Dari sini aku bisa melihat gedung bersejarah itu. Tempat dimana
seluruh kisah kita mulai terajut. Tempat dimana aku mulai mengenalmu dan kamu
mengenalku. Tempat biasa kita nongkrong hingga lewat tengah malam, buat
mantengin sikadu setiap pengisian KRS. Dan tempat yang menjadi saksi
berakhirnya cerita kita, setidaknya dari sudut pandangku.
Hari itu Kamis, 29 Mei 2014 di gedung D9, Laboratorium Fisika.
Cuaca mendung sore itu. Beberapa menit setelah aku berniat mengakhiri
penjelajahanku di dunia maya, handphone-ku bergetar. Kalau bukan namamu
yang muncul di layar handphone-ku, pasti akan kuabaikan. Aku sudah
beberapa jam menunggu kabar darimu yang sedang perjalanan pulang.
Seolah baru kemarin aku mendengar isak tangis kakakmu dari handphone-ku.
Isak tangis yang membuatku terduduk lemas karena berita kecelakaanmu.
Ah Rai, bahkan aku tidak bisa melihat jenazahmu kala itu. Hanya
ukiran namamu di batu nisan yang bahkan aku tidak sanggup memandangnya.

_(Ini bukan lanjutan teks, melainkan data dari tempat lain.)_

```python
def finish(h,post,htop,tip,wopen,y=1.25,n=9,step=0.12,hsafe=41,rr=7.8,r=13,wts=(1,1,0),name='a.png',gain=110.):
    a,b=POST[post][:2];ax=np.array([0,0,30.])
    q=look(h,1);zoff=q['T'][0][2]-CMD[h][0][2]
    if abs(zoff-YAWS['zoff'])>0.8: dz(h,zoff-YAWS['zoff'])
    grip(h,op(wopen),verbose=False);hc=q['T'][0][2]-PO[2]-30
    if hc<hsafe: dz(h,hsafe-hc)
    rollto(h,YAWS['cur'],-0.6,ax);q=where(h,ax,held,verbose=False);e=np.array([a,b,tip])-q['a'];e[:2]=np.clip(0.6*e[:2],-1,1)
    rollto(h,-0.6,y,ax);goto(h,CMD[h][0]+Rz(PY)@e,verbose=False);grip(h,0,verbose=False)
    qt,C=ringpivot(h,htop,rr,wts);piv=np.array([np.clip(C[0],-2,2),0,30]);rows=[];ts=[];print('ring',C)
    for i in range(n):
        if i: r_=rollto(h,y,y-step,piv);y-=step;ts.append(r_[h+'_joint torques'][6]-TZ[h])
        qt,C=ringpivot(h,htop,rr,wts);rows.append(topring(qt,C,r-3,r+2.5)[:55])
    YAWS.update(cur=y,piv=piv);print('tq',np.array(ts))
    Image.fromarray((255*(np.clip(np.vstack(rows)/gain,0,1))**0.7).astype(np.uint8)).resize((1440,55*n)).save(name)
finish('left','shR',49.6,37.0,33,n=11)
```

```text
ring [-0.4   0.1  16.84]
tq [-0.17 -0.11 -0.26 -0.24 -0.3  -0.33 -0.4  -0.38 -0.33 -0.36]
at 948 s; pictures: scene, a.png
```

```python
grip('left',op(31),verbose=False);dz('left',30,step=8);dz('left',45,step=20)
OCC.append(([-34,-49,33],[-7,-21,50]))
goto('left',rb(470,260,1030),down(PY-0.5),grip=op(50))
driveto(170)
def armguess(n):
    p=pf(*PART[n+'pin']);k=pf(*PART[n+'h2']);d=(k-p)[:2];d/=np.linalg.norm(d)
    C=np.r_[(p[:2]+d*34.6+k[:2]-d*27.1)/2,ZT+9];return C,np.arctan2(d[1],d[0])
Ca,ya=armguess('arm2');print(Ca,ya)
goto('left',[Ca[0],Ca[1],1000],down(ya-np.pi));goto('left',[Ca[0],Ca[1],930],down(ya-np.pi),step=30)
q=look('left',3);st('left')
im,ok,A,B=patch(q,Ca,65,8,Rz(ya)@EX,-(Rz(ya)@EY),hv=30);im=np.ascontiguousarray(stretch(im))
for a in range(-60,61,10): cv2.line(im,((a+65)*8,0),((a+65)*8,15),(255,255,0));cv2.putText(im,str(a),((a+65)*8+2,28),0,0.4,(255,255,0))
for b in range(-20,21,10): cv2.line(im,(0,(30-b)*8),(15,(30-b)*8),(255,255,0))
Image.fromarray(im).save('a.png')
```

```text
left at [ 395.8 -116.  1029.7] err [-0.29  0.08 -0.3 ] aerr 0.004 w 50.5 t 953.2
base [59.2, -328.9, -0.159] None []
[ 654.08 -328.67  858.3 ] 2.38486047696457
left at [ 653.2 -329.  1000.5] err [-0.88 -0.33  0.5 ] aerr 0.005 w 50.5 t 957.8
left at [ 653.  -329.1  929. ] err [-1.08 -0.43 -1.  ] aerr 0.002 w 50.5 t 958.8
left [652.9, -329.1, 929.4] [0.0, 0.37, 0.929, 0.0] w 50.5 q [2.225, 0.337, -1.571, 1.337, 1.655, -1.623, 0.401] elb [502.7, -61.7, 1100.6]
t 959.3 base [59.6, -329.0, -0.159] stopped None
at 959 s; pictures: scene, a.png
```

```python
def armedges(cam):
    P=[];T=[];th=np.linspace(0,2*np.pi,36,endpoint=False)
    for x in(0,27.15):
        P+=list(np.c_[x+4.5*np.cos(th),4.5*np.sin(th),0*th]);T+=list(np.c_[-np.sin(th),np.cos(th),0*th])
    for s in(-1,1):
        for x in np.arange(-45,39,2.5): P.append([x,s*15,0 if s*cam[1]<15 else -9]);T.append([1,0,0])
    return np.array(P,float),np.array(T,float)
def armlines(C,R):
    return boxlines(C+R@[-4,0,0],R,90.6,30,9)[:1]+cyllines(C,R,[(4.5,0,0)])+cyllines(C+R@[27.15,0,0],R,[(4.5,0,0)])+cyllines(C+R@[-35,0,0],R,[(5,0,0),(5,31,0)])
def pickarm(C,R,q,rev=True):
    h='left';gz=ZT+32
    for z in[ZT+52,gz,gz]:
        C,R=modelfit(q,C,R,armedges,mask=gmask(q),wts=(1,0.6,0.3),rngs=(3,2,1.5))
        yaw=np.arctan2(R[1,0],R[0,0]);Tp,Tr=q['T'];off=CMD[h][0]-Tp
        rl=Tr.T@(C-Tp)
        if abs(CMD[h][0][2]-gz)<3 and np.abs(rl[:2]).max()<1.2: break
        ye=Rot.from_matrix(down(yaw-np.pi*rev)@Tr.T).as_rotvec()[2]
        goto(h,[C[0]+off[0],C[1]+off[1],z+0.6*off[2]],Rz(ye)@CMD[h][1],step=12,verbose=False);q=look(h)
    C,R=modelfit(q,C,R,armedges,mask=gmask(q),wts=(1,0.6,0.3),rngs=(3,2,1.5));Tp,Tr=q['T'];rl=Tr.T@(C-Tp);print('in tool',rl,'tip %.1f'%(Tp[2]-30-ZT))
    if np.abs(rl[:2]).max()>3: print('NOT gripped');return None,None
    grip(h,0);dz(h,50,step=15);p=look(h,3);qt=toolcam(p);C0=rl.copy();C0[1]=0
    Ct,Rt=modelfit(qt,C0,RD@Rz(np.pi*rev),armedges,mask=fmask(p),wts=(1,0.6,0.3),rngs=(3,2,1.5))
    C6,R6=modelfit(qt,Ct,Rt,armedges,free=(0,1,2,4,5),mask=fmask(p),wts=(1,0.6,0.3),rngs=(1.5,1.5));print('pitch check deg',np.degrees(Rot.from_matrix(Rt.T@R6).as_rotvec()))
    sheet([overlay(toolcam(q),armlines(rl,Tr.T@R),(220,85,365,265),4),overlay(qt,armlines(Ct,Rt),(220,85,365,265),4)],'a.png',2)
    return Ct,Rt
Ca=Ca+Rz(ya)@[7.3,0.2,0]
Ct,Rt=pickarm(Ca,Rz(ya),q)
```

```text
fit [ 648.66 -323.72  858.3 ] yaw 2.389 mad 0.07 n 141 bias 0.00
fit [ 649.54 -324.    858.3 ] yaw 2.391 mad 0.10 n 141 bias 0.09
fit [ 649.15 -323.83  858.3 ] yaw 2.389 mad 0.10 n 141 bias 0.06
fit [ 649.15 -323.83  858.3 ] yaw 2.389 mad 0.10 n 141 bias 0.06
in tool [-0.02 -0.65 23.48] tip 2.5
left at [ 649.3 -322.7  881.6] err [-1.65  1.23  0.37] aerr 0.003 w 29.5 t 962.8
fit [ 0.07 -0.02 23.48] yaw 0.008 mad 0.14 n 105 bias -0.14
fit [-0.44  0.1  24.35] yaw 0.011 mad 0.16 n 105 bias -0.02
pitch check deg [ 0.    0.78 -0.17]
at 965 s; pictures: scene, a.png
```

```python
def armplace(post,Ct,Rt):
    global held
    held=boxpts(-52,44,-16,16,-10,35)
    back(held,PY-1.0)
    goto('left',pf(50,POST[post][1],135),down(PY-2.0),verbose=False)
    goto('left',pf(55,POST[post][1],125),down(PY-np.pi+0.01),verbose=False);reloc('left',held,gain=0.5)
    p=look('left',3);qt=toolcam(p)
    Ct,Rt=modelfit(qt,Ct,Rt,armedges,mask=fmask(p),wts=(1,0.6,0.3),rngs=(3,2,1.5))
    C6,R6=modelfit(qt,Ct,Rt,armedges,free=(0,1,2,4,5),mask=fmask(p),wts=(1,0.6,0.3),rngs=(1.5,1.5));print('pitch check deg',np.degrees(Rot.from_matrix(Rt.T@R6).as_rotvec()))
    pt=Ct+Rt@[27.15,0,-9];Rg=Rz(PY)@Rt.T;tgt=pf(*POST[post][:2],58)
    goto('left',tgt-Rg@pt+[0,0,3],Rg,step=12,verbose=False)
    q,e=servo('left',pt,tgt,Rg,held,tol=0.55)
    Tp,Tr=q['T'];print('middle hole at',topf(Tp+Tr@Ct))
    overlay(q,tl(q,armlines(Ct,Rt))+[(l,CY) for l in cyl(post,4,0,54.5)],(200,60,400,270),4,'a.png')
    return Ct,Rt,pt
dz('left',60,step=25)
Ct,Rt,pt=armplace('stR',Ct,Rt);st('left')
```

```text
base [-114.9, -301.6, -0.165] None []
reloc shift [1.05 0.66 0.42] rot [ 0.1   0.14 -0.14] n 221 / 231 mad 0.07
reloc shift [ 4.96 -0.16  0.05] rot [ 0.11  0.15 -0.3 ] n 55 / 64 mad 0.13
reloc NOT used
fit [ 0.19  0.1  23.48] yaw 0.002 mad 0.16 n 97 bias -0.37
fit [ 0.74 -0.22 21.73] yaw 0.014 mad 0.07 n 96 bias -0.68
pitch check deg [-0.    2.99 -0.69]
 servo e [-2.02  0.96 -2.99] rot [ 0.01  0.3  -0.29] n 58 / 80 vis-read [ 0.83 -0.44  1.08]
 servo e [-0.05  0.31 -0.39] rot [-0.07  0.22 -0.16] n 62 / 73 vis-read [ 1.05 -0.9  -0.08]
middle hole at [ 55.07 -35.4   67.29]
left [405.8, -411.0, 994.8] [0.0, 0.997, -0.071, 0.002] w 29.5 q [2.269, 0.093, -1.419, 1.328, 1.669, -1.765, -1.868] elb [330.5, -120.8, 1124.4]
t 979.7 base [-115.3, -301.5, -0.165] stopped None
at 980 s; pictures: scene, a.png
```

Raihan-ku telah pergi, tanpa pamit, dan aku merindukannya hingga detik ini.
Setiap detil-detil yang diceritakan oleh setiap gedung di fakultas ini, aku merindukannya.
Mereka menyimpan kenangan itu untuk kuambil hari ini.
“Tante Eta!” panggil Rena, keponakanku, sekembalinya aku di teras
D3.
“Tante darimana?”
‘Mencuri kenangan Raihan di fakultas ini’, batinku. Tentu saja
bukan itu yang kuucapkan.
“Jalan-jalan aja.” Kataku. “Gimana ujiannya?”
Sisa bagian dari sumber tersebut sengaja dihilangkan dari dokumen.